Susan Forbes Hanson – Sergeant William Williams (1652-1743) & Sarah Williams (1656-1748)
Born in 1652, Sergeant William Williams’ name first appears in a document of 1689 listing him as a member of a committee selected to choose the 4 houses to be fortified in case of Indian attack. While the 3-year long King Philips War had ended in 1678, a sense of unease and danger remained among the settlers of the New England colonies. Indeed, town history has a story of William shooting an Indian (most likely a member of the local Podunk tribe) for stealing hard cider.
The committee members being among the elite of the original settler families indicates how far the Williams family had advanced despite its origins in indenture. In addition, William was on the very important committee that in 1704 invited Rev. Samuel Woodbridge, also the subject of a podcast, to become the first minister on the town’s first Meeting House. Unquestionably, the Williams family was by then firmly established as part of the local gentry.
This can be viewed as a remarkable achievement when one considers that as children of freed indentured servants they were just one generation removed from a system only one step above actual slavery.
The idea of indentured servitude was born of a need for cheap labor. In the middle 1600s the Virginia Company developed the system became vital to the growing colonial economy. By the early 1700s, 1/2 to 2/3 of the immigrants to the American colonies arrived as indentured servants.
At the time, the economy of England and Europe was in a depressed state resulting in many out-of-work skilled and unskilled laborers in need of finding a place with better prospects and who could not afford the expensive passage to a new land.
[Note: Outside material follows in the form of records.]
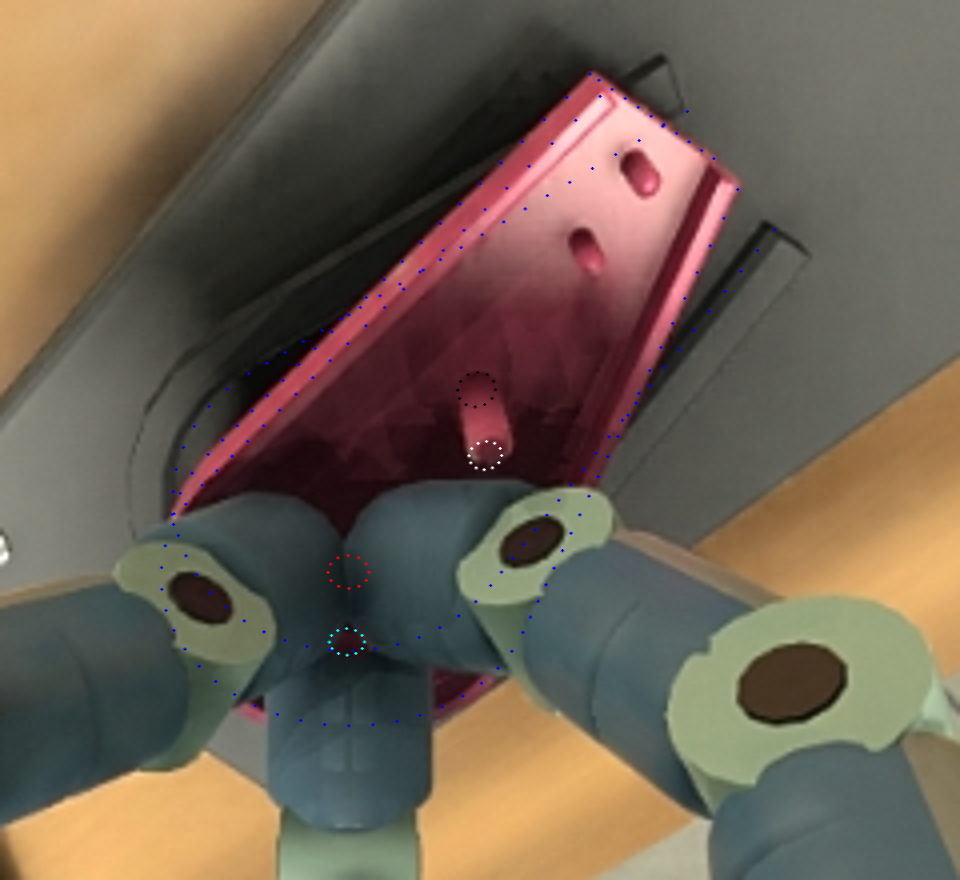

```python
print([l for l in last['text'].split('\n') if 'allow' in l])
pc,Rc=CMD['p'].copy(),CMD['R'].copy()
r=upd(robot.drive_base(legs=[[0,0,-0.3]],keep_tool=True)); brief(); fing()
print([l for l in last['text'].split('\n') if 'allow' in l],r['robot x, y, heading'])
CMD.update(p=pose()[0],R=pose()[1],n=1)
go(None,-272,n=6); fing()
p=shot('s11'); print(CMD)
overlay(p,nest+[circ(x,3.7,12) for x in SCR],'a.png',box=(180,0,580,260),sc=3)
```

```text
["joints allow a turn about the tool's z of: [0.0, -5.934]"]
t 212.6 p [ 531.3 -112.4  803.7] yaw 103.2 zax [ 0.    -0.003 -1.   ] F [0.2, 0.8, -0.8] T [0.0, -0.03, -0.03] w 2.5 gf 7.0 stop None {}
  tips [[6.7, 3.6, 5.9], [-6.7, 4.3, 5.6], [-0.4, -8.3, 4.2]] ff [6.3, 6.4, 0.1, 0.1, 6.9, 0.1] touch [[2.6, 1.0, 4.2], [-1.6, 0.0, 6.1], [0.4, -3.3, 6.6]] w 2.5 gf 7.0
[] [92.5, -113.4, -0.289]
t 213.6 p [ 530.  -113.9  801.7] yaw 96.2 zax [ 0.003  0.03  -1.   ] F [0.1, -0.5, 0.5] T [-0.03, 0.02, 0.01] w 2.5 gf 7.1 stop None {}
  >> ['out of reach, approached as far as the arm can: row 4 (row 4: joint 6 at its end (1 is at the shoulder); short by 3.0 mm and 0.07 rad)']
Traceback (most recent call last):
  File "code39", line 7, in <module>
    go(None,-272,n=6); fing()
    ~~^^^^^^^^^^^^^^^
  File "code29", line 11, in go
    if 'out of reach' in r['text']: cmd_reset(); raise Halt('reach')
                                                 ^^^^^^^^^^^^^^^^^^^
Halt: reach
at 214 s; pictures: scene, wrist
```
Usually a man, woman or even child would sign a contract with a sea captain in payment for passage to the colonies. On arrival the captain would in turn sell the contract to someone in need of labor. In the Connecticut River Valley, this was often for the tobacco farms.
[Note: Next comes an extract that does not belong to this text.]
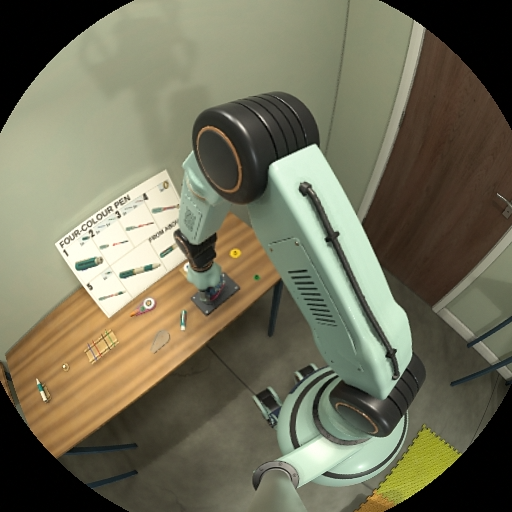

Typically indenture was for a period of 4 or 7 years of labor in exchange for the cost of the passage, room, board, lodging, and so-called freedom dues.
While these servants had some protected rights, their lives were not easy, with punishment meted out at the discretion of the owner of their contract, and the period of indenture would be extended if they tried to run away, or, in the case of a female, got pregnant. They often slept in the barns or in uninsulated house attics – in spaces often shared with the slaves. Food was rarely more that meager porridge.
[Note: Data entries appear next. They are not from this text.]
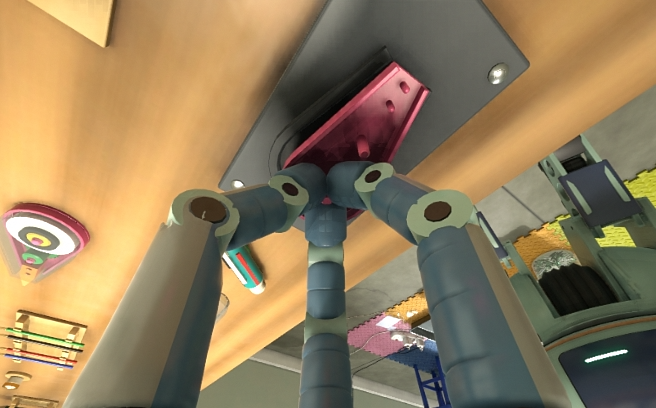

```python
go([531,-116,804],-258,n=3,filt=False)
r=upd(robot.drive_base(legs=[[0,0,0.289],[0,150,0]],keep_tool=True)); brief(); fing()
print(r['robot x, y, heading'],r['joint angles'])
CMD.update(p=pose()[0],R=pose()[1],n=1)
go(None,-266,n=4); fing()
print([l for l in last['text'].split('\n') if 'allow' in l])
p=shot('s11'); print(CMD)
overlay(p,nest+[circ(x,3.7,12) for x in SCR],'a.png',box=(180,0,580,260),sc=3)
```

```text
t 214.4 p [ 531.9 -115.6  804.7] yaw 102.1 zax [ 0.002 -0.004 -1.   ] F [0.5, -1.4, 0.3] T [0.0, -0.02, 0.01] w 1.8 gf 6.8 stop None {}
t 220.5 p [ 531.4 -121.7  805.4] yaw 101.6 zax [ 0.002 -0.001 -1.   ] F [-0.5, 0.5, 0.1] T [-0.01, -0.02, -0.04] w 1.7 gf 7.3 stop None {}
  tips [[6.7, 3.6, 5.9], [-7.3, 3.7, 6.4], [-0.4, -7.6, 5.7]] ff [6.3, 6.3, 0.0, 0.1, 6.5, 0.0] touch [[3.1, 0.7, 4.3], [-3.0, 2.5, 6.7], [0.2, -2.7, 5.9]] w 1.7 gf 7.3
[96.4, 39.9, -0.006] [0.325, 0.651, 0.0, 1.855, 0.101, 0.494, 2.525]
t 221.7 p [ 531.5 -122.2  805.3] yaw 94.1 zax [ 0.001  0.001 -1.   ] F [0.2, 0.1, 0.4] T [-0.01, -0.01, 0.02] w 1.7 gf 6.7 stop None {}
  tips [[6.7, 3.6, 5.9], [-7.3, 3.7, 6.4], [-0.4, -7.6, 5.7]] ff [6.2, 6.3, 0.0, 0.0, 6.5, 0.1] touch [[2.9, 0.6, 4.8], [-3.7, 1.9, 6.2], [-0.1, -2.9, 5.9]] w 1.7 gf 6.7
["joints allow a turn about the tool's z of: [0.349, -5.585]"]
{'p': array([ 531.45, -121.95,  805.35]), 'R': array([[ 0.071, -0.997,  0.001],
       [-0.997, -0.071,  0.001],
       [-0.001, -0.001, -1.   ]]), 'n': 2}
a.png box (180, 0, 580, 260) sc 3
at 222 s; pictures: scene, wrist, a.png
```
Indenture was not slavery in the sense that the owner of the contract owned the labor, not the body, of the indentured servant. But, sadly, often where there was indenture, slavery, a cheaper system, would soon follow.
Those who survived the work, and weren’t cheated out of it, received a so-called freedom package of around 25 acres of land, a year’s worth of corn, a cow, and new clothes. With only those minimal basics with which to start, a very few, such as with the Williams family, were actually able to achieve a secure place in colonial society.
Other than the dates on her tombstone, we know knowing about Sarah. Nonetheless, she and William lived remarkably long lives: he dying in 1743 at the age of 91 and Sarah in 1748 at the age of 92. They left behind a large, important, multi-generational family to mourn them.